Nobody moved an inch. That's what unsettled me most- not the fact that Morgana was my half-sister. Uthur seemed frozen as if this last secret had ripped out his soul (although it's debatable as to whether he ever had one), and Gaius seemed relieved but still wary about our reactions. My mother just looked hopefully at Morgana who in turn looked shocked.

I reluctantly tore myself out of Arthur's grip and went over to the older girl. "Hey big sister."

Tears threatened to over spill out of her beautiful jade eyes but she managed to choke out. "Hey little sister." We stared at eachother as if sizing eachother up and then fell into each other's arms. "I don't know what it is to have a sister. I've been alone since I was eight."

I smiled into her shoulder. "Are you kidding? I've only ever had my mother and Will. I've got no clue but I'm going to help you with your powers Morgana."

Her grip tightened around me so that it was almost suffocating but I relished it. "Aren't as I as the eldest meant to teach you." There was a slight laugh in her voice and I saw heard the similarity between her laugh and mine, the thought that I was similar to my new found sister warmed my heart.

Arthur stepped forward and I released Morgana so that she and Arthur could talk. "Your my sister?"

"It seems so." Morgana was looking at Arthur as if trying to reconcile the fact that they were related.

Arthur shifted awkwardly and I had to shove a hand in my mouth to stop myself from laughing at the prince's unusual unease. "Well you always were an annoying sister to me."

A frown creased Morgana's beautiful face and then she mock pouted but before she could say anything I flung my arms around both their necks and pulled them into a three way hug. They both tensed and seemed a bit awkward but after a while they relaxed and soon we were supporting eachother.

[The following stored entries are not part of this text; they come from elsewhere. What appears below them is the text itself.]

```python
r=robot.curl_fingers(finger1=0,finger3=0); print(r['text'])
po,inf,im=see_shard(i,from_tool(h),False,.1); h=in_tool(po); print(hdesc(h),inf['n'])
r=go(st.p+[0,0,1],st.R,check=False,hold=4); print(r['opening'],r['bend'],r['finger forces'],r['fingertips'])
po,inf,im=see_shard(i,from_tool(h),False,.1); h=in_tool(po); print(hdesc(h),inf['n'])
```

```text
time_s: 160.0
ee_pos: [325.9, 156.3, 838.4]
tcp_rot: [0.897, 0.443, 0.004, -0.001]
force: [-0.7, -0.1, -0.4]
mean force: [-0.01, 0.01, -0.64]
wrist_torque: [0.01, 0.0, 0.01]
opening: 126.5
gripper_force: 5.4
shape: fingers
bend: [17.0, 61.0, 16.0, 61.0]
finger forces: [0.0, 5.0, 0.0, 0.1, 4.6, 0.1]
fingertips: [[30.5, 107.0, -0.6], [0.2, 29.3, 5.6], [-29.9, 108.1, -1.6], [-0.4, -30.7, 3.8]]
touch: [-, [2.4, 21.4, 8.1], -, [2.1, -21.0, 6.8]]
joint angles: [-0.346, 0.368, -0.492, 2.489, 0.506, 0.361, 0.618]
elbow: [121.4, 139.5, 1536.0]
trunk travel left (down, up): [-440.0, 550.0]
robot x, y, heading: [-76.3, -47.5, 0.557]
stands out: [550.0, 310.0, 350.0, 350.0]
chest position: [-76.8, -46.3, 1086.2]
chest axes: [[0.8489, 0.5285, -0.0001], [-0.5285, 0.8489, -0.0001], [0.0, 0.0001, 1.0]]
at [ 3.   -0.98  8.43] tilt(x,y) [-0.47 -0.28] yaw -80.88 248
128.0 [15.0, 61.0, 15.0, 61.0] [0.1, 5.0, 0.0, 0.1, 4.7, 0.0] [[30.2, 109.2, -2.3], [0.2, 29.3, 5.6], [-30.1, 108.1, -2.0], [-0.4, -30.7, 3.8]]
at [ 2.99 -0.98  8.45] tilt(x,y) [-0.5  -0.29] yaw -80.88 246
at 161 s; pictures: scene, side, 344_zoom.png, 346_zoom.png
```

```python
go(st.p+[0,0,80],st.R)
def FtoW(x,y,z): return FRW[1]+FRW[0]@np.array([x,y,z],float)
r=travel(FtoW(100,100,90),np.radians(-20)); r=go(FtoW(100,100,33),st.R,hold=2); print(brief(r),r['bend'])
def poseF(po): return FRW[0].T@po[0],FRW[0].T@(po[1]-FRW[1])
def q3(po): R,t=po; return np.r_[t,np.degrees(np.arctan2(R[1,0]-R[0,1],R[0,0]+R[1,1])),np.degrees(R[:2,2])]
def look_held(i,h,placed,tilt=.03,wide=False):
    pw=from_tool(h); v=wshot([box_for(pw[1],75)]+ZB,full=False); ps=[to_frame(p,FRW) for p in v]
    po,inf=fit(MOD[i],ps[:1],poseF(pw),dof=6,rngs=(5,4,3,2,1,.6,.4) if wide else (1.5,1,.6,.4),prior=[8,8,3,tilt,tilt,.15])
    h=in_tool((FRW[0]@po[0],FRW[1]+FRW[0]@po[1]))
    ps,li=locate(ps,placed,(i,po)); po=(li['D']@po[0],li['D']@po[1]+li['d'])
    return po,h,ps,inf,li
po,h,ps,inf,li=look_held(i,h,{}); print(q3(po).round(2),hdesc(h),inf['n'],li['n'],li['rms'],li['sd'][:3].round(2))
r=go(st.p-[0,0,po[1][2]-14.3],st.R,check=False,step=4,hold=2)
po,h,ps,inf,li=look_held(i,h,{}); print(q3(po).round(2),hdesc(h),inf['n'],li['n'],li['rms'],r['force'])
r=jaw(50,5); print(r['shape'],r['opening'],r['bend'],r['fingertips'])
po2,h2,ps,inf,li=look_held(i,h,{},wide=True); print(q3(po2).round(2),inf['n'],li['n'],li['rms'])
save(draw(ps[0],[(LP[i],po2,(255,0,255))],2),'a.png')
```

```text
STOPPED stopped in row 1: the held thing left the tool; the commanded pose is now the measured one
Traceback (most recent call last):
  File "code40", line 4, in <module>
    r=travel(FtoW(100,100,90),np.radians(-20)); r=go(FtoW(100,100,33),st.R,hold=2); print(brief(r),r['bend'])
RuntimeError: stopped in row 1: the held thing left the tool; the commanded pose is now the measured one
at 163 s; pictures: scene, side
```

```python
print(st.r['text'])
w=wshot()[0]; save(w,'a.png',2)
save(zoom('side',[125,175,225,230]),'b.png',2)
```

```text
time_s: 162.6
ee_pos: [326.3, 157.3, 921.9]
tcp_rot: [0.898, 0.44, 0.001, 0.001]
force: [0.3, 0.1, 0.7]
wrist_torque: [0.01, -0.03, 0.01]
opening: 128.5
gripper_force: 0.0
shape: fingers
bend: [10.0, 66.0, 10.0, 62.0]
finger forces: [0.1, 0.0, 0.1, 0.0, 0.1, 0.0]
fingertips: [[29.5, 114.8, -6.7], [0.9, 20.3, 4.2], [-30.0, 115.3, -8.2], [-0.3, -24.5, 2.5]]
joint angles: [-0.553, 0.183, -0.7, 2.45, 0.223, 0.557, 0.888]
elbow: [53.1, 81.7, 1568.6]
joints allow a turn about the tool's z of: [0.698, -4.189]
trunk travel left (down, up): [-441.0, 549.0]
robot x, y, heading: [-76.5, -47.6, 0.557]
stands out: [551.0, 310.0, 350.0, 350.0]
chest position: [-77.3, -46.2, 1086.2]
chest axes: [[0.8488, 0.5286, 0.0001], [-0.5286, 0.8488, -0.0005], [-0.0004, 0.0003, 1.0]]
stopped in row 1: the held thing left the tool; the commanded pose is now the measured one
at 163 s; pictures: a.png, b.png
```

Gaius coughed as if to remind us that there were other people in the room and we quickly released eachother. I could see my mother had tears flowing unrestrained down her pale cheeks and her eyes were sparkling with joy, however I didn't trust her yet. She'd still betrayed me and lied to me for my entire life. She'd watched me suffering when she must have surely been able to do something and as much as I was thrilled to have a new half sister she'd never told me about my half siblings.

Uthur was still slumped on his throne and Gaius had gone over to him to check that he was fine but I couldn't make myself care. This monster was the reason that I'd been raised without a father, had never even met him or heard his name until today! The anger and resentment built up inside of me and demanded release and my magic responded. All the windows suddenly imploded and everybody ducked down terrified, even my own mother.

"How could you three let us live with the lies for so long!? How could you who claim to care about us never tell us about eachother?! Me and Morgana were scared of ourselves and needed help! If one of you had told us about our relationship we could have helped eachother."

My magic screamed again from inside of me and this time the doors flew off their hinges to reveal a puzzled and curious court. "Your all filthy hypocritical liars and I hate you!"

"Merlin you need to calm down-"

"Don't tell me to bloody calm down, Gaius! You're as guilty as these two! Morgana, Arthur and I deserved the truth from the beginning. We didn't deserve the lies that you all fed us and-" I broke off here as the sobs threatened to over whelm me.

Arthur's POV

I saw Merlin crumble and I reached out and brought her back into my arms. She fitted perfectly and I could feel the magic frantically buzzing through her veins. Part of me was horrified by the raw power that was coming off her but part of me found it addictive and wanted to absorb it and relish in it.

I saw Morgana come on the other side of Merlin and grasping her elbow supportively. "Merlin's right. We all deserved the truth a long time ago. Now if you don't mind we are going to go to my chambers because I don't think any of us can stand to look at the people who lied to us all our lives."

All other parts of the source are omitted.